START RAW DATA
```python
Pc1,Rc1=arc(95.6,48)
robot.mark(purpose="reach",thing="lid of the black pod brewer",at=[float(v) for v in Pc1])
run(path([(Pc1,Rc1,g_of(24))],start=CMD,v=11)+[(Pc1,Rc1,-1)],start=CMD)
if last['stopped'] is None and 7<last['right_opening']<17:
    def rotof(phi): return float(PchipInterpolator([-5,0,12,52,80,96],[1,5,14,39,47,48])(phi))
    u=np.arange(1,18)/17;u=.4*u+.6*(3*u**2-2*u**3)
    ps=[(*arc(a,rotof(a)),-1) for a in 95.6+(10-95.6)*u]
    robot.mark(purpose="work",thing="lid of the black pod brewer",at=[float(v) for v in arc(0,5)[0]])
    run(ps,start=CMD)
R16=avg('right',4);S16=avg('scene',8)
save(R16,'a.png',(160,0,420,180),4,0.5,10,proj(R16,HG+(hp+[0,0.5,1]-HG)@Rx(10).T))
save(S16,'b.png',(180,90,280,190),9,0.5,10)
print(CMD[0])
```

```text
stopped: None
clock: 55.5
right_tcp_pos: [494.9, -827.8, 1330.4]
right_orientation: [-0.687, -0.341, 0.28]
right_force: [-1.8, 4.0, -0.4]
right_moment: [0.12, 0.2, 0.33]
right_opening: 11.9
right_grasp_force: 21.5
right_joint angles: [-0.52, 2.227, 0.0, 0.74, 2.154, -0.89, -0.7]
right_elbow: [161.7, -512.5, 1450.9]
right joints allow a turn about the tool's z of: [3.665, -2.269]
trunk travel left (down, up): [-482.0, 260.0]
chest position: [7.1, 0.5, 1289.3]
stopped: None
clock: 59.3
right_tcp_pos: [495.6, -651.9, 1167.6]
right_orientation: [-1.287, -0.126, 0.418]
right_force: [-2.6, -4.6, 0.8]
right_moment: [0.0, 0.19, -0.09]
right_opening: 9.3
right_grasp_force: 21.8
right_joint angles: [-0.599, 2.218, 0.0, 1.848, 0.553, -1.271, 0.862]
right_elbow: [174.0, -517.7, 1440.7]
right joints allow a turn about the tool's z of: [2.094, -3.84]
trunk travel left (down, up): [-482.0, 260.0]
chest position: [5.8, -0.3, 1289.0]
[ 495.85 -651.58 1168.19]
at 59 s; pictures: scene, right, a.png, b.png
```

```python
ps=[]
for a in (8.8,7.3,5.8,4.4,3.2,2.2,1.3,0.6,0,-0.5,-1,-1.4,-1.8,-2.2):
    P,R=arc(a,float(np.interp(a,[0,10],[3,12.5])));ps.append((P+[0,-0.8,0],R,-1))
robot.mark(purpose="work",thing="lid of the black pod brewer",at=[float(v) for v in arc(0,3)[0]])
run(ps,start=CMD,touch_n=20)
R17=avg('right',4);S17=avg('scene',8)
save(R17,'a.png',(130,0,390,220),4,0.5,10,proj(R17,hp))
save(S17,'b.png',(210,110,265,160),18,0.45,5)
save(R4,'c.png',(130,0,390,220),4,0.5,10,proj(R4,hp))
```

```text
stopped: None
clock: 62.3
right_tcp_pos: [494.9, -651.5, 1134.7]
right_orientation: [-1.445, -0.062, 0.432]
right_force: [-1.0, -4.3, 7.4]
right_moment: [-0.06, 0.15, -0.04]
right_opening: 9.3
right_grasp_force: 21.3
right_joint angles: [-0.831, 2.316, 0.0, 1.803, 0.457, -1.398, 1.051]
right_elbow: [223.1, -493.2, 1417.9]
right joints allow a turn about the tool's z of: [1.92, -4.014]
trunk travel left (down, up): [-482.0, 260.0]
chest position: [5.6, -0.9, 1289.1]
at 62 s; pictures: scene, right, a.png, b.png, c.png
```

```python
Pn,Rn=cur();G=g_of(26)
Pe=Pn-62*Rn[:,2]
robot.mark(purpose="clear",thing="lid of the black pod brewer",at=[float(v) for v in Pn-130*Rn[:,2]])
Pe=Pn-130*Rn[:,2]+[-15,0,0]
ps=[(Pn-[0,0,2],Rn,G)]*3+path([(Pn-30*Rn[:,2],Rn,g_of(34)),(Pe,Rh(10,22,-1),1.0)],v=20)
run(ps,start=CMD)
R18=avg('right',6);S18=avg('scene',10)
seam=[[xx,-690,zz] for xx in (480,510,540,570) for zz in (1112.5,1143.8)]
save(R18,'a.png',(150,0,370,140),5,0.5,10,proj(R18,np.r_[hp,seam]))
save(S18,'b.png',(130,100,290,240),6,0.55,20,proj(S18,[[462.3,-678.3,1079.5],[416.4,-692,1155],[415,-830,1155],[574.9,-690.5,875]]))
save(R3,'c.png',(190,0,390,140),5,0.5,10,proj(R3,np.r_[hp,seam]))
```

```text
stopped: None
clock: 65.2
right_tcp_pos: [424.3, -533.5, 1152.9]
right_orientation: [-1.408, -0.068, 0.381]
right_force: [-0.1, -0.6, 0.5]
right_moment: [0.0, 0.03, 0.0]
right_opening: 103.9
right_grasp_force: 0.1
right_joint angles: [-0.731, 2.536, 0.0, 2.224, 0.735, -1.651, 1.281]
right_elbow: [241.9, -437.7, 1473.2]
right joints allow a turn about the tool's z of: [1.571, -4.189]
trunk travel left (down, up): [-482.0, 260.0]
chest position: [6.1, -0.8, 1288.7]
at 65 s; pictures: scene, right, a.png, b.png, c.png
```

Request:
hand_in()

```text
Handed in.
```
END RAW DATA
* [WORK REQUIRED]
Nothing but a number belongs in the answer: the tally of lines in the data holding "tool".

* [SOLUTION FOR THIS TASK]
4